Lutheran theologian Johann Gerhard on Christ’s Body and Blood as the medicine of immortality

The Lord’s Supper as Fellowship

Finally, returning to a point that we only partially addressed in an earlier chapter, the reception of the Lord’s Supper is an act of fellowship among Christians: “Because there is one bread, we who are many are one body, for we all partake of the one bread” (1 Cor. 10:17). Union with Christ received in the Lord’s Supper binds individual communicants together with all who share this unity in the mystical Body of Christ. 

For this reason, the Lutheran Church has historically affirmed the need for Christians to agree on the primary and secondary fundamental articles of the faith to commune at the same altar. As Werner Elert demonstrated in Eucharist and Church Fellowship in the First Four Centuries, the ancient Church shared this understanding.11 Paul clearly states that receiving Lord’s Supper manifests the unity of faith created by the Holy Spirit: “For as often as you eat this bread and drink the cup, you proclaim the Lord’s death until he comes” (1 Cor. 11:26).  

The practice of indiscriminate communion reveals a profoundly different understanding of the Lord’s Supper than that of Scripture and the early Church. In practice, Mainline Protestants and many liberal Catholics essentially see the Eucharist as a ceremony of community acceptance rather than a sacrament received for the forgiveness of sins. In light of this understanding, excluding those not in fellowship with one’s Church because of doctrinal disagreements appears cruel and un-affirming. Liberal Lutherans often argue that that excluding anyone from communion makes the sacrament a reward for moral purity or affirmation of approved doctrines. In reality, a conception of grace identical with what Dietrich Bonhoeffer called “cheap grace” (i.e., grace without death to sin), lies behind loose table discipline that allows the unrepentant and those knowingly affirming serious doctrinal error to commune. 
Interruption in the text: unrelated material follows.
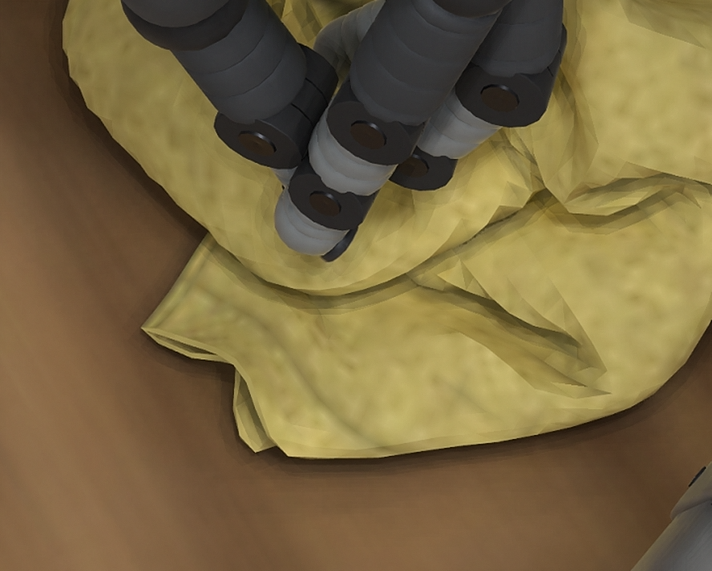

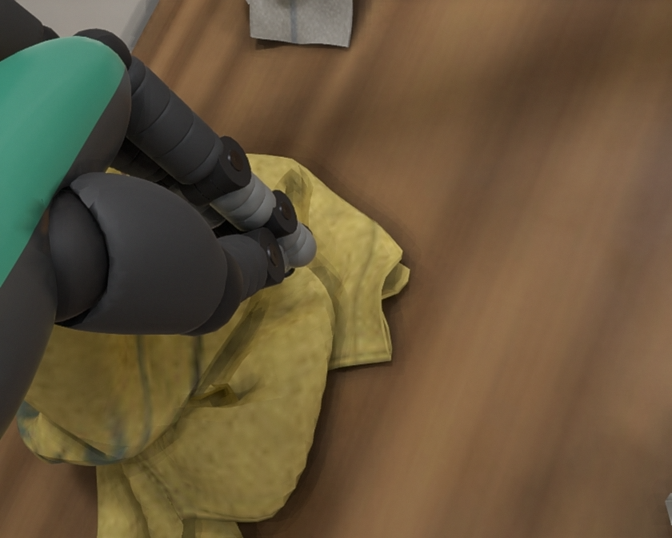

Of course, this absolutely does not make the Lord’s Supper a reward for good behavior or right belief. Beyond the already discussed need to exclude the unrepentant from the Lord’s Supper, excluding those who disagree in the fundamental dogmas of the faith has a twofold purpose. First of all, among Protestants who reject the substantial presence of Christ in the Lord’s Supper, exclusion from the Eucharist prevents them from eating and drinking judgment upon themselves (1 Cor. 11:29). Persons who reject the promise of Christ’s Flesh and Blood, and therefore the gospel itself, spiritually poison themselves. Preventing individuals from unknowingly harming themselves is an act of love.

Protestants and others who deny the Real Presence eat and drink judgement on themselves when receiving Christ’s Body and Blood in churches that affirm the substantial presence. Blessedly, this does not occur in their own churches. Protestants who reject the substantial presence do not use the words of institution according to their proper meaning. As a result, their Eucharists lack validity and efficacy. Because of this, they are not in any danger of spiritually poisoning their communicants. In support of this interpretation, Paul states that it is possible to abuse the Lord’s Supper to the point that it ceases to function as a sacrament: “when you come together, it is not the Lord’s Supper you eat” (1 Cor. 11:20).    

The exclusion of the unrepentant and those not in doctrinal agreement from the Eucharist serves a second purpose. The Lord’s Supper manifests the unity of the faithful. Therefore, communing with those who do not genuinely share unity in the primary and secondary fundamental articles of the faith effectively enacts a public lie. It gives an illusion of unity when no unity actually exists. 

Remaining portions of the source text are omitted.